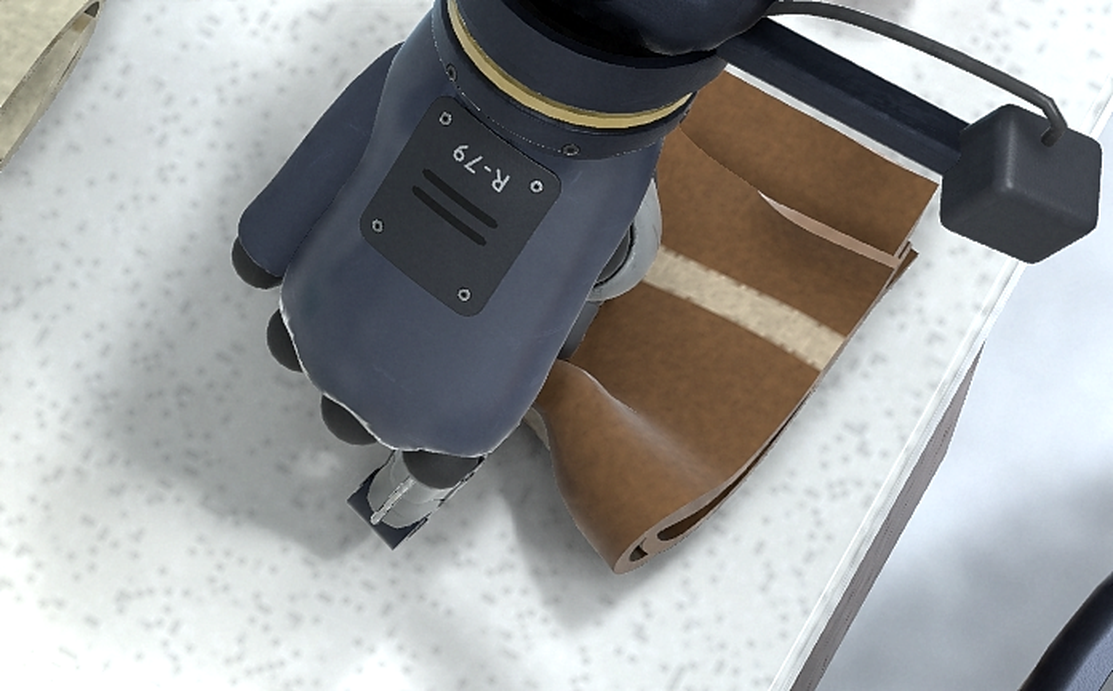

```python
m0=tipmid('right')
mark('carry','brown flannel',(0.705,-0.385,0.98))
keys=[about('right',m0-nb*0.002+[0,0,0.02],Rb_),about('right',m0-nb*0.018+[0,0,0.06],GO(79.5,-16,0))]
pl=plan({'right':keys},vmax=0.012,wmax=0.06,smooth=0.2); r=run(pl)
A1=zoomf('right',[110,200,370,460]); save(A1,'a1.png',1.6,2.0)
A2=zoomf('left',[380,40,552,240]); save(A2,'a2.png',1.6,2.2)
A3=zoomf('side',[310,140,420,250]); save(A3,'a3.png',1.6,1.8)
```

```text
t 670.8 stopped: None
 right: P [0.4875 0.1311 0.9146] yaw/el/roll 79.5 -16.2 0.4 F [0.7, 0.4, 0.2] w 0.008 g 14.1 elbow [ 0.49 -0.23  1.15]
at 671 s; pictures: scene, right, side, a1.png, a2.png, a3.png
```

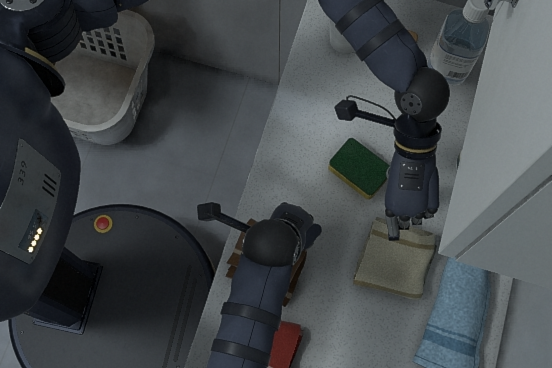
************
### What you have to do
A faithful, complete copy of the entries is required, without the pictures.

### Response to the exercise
```python
m0=tipmid('right')
mark('carry','brown flannel',(0.705,-0.385,0.98))
keys=[about('right',m0-nb*0.002+[0,0,0.02],Rb_),about('right',m0-nb*0.018+[0,0,0.06],GO(79.5,-16,0))]
pl=plan({'right':keys},vmax=0.012,wmax=0.06,smooth=0.2); r=run(pl)
A1=zoomf('right',[110,200,370,460]); save(A1,'a1.png',1.6,2.0)
A2=zoomf('left',[380,40,552,240]); save(A2,'a2.png',1.6,2.2)
A3=zoomf('side',[310,140,420,250]); save(A3,'a3.png',1.6,1.8)
```

```text
t 670.8 stopped: None
 right: P [0.4875 0.1311 0.9146] yaw/el/roll 79.5 -16.2 0.4 F [0.7, 0.4, 0.2] w 0.008 g 14.1 elbow [ 0.49 -0.23  1.15]
at 671 s; pictures: scene, right, side, a1.png, a2.png, a3.png
```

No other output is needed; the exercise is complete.